The reason for the first error is that the number of atoms that are present are not dividable with the number of processes (see leaflet.py#L192). There are two things, I can think of doing here:

  1. Reduce the number of partitions during runtime. That means that on the fly I would find a number of n_jobs that divide the number of atoms and be as close as possible to what the user has selected. This would also mean that the cluster utilization will drop.
  2. Introduce dummy atoms (by copying one of them) so that the number of atoms become dividable by n_jobs and filter them out during the reduce phase. Any preference here?
orbeckst commented 6 years ago

AtomGroups

If we can use pickling of AGs then that would be great. Otherwise the approach in the standard serial version should work, whereby you

  1. communicate index arrays
  2. re-build the universe
  3. re-create the index group by slicing the new universe

However, come to think, that will be awful for performance because you would be doing this for every frame. So scratch that idea.

Can you write it such that only coordinates are communicated to the dask workers? Numpy arrays are not problematic.

Perhaps @VOD555 and @kain88-de have some better ideas.

n_jobs

Have the partitions got to be the same size? Is it not possible to have some that have different sizes?

Changing n_jobs, at least if the default is to use as many workers as cores, might lead to unexpected performance degradation. There was some discussion on related matters in #71 (and associated PR #75).

If possible, unequal partition sizes would be my preferred solution, followed by dummies. Alternatively, oversubscribing workers might also help but I'd be interested in seeing performance data.

jbarnoud commented 6 years ago

I'll have a look at the pickling, see if I can recall how it works. But I never really needed to use it. @mnmelo is probably one who knows the most about it, though. Ping?

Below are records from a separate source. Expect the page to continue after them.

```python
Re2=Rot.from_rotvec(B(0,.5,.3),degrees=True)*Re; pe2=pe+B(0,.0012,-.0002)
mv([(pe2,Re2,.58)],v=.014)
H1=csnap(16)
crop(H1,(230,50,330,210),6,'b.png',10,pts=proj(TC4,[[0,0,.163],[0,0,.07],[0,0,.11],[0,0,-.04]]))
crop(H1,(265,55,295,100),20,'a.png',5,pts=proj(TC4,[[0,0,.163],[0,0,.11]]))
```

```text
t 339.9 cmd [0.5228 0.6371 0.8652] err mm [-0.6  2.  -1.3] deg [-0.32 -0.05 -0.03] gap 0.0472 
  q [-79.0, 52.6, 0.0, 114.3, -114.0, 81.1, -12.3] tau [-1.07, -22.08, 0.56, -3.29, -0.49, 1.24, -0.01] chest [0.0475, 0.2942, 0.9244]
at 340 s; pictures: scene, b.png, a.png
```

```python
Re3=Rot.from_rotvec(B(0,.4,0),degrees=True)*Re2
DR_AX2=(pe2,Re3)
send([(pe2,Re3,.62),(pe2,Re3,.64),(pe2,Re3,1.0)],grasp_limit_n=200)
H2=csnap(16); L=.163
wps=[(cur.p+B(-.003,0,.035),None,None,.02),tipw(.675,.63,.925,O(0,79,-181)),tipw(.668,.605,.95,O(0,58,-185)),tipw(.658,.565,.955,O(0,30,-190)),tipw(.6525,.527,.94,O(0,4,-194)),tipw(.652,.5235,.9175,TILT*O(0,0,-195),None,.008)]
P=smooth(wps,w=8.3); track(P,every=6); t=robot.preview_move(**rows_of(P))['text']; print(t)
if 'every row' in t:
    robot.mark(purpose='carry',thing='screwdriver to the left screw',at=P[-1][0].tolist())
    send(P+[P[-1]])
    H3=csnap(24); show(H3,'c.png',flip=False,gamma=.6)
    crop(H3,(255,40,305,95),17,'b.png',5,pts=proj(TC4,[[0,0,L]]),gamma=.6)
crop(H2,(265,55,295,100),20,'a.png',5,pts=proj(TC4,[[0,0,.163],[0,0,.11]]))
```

kain88-de commented 6 years ago

For your n_jobs problem you can also use [make balanced slices] https://github.com/MDAnalysis/pmda/blob/master/pmda/util.py#L62 . It solves the same problem with our standard classes problem.

On Mon, Nov 5, 2018 at 6:44 PM Jonathan Barnoud notifications@github.com wrote:

I'll have a look at the pickling, see if I can recall how it works. But I never really needed to use it. @mnmelo https://github.com/mnmelo is probably one who knows the most about it, though. Ping?

— You are receiving this because you were mentioned. Reply to this email directly, view it on GitHub https://github.com/MDAnalysis/pmda/issues/76#issuecomment-435967151, or mute the thread https://github.com/notifications/unsubscribe-auth/AEGnVssElasUmsHIxLsRbhq9U_S5pj9Aks5usHkEgaJpZM4YA_kn .

richardjgowers commented 6 years ago

Pickling should work like:

u = mda.Universe(...., anchor_name='this')
# make a pickle of each atomgroup
pickles = [pickle.dumps(ag) for ag in atomgroups]

# In parallel processes
# make a Universe with the same anchor_name
# this only has to happen once per worker, so could be done using `init_func` in multiprocessing
u = mda.Universe(....., anchor_name='this')

ags = [pickle.loads(s) for s in pickles]
orbeckst commented 5 years ago

@iparask could have a look at this issue again? It would be good to have this fixed for the SciPy paper.